Case ID: f-appx_516/html/0312-01.html
Source: Caselaw Access Project
Author: {"author": "PER CURIAM: \n    ", "license": "Public Domain", "url": "https://static.case.law/"}
Date Created: 2024-08-24T03:29:51.129683

Dario MORROW, Petitioner-Appellant v. RIVERA, Warden, Respondent-Appellee.
    No. 12-40960
    Summary Calendar.
    United States Court of Appeals, Fifth Circuit.
    March 4, 2013.
    Dario Morrow, Beaumont, TX, pro se.
    Before STEWART, Chief Judge, and KING and CLEMENT, Circuit Judges.
   PER CURIAM:

Dario Morrow, federal prisoner # 50383-018, appeals the district court’s dismissal of his 28 U.S.C. § 2241 petition, challenging his conviction in the United States District Court for the Middle District of Florida of conspiracy to distribute and possess with intent to distribute five kilograms or more of cocaine and possession of a firearm in furtherance of a drug trafficking crime. He reasserts his claim that the Government breached the plea agreement when it failed to drop the firearm charge, and he argues that the district court erred in holding that this claim was not cognizable under § 2241 and could not be raised under the “savings clause” of 28 U.S.C. § 2255.

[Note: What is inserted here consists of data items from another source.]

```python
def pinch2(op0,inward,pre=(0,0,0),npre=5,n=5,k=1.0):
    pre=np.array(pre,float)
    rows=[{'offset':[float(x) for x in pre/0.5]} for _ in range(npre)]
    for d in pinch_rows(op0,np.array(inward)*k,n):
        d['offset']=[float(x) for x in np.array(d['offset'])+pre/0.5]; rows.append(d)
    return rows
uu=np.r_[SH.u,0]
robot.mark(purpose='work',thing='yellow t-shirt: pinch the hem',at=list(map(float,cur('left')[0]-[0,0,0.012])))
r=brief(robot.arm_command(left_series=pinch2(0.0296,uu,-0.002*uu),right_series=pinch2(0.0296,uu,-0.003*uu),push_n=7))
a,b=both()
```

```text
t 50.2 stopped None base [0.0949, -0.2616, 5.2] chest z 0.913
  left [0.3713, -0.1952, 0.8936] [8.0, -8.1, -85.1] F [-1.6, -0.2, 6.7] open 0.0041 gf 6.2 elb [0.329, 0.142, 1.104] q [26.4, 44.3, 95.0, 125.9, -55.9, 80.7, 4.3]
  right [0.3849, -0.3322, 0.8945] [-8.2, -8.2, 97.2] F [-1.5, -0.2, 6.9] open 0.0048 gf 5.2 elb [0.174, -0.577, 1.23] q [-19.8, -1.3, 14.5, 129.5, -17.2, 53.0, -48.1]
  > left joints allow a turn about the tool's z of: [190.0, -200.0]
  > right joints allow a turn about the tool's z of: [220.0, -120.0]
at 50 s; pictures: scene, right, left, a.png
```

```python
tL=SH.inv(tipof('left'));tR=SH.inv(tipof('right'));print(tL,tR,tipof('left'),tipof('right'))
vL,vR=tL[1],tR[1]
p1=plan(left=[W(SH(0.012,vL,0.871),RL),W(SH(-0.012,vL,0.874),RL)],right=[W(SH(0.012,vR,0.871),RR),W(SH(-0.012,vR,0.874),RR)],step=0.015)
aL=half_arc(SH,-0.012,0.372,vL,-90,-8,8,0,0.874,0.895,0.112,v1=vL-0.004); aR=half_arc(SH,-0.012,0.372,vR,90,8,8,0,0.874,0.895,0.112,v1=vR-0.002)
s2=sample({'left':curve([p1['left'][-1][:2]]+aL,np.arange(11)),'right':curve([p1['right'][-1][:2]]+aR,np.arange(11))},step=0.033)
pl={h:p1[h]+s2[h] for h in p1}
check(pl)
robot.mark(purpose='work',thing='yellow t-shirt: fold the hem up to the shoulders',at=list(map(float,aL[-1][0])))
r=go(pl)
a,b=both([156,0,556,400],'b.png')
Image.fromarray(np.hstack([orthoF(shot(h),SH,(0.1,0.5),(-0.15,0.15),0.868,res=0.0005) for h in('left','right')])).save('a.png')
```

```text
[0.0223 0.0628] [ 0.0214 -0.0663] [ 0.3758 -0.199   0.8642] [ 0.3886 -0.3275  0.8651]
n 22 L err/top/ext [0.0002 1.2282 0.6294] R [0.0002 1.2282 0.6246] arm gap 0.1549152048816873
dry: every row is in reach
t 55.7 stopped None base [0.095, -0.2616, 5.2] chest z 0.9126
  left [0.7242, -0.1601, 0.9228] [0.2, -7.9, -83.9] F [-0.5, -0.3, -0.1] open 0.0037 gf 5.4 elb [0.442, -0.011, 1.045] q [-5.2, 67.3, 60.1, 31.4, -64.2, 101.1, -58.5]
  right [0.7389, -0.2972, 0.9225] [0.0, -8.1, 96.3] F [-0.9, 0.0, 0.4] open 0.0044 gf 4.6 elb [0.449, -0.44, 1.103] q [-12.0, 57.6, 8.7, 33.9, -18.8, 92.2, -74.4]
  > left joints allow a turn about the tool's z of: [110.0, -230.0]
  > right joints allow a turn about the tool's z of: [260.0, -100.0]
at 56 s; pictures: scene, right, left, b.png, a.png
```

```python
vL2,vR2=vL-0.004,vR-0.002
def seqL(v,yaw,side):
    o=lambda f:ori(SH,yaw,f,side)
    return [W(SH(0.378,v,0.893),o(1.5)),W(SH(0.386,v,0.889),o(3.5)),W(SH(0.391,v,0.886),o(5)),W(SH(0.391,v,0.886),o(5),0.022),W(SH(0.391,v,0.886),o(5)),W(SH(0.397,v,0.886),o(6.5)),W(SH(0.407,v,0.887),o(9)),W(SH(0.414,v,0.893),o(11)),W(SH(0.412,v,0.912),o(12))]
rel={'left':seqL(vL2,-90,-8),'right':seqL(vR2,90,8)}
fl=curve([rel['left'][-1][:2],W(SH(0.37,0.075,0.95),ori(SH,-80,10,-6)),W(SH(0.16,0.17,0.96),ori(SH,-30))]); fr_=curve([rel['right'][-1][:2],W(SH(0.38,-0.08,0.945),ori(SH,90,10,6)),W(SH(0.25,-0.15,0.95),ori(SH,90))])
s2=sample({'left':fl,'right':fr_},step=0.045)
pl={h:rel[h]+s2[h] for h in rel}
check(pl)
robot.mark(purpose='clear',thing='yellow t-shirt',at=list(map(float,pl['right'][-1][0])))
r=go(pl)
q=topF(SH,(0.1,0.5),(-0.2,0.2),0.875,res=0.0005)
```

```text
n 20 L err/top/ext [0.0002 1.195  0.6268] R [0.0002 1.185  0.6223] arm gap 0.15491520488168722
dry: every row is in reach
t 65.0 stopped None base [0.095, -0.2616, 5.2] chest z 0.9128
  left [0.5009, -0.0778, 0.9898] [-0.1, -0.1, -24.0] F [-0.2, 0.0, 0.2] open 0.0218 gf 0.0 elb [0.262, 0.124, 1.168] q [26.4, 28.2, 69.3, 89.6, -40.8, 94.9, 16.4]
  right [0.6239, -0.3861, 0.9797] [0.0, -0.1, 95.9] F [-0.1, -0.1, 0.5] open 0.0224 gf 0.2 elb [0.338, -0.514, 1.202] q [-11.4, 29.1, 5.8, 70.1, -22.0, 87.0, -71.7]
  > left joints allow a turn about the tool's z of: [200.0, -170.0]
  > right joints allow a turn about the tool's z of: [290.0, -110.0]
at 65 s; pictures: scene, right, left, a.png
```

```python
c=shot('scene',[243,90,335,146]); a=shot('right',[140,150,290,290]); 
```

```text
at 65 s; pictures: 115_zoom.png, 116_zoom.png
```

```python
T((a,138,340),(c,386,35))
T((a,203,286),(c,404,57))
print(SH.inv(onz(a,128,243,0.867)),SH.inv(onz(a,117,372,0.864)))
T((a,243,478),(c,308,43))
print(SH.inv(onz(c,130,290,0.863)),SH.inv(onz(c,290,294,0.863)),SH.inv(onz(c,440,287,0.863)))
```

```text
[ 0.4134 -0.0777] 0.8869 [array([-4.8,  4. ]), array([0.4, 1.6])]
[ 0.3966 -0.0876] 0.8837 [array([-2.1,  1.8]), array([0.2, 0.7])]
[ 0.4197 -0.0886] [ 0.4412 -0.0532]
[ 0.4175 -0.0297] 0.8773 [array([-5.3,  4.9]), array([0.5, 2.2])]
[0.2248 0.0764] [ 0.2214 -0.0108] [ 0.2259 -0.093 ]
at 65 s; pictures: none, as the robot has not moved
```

Because Morrow’s claim that the Government breached the plea agreement concerns facts that arose at or prior to sentencing, the district court did not err in determining that it was more properly construed as a § 2255 motion. See Cox v. Warden, Fed. Detention Ctr., 911 F.2d 1111, 1113 (5th Cir.1990). Morrow may not use § 2241 as a vehicle to challenge his conviction unless he shows that § 2255 “is inadequate or ineffective to test the legality of his detention.” See Reyes-Requena v. United States, 243 F.3d 893, 904 (5th Cir.2001). Because Morrow failed to make this showing, the district court did not err in dismissing his § 2241 petition.

AFFIRMED. 
      
       Pursuant to 5th Cir. R. 47.5, the court has determined that this opinion should not be published and is not precedent except under the limited circumstances set forth in 5th Cir. R. 47.5.4.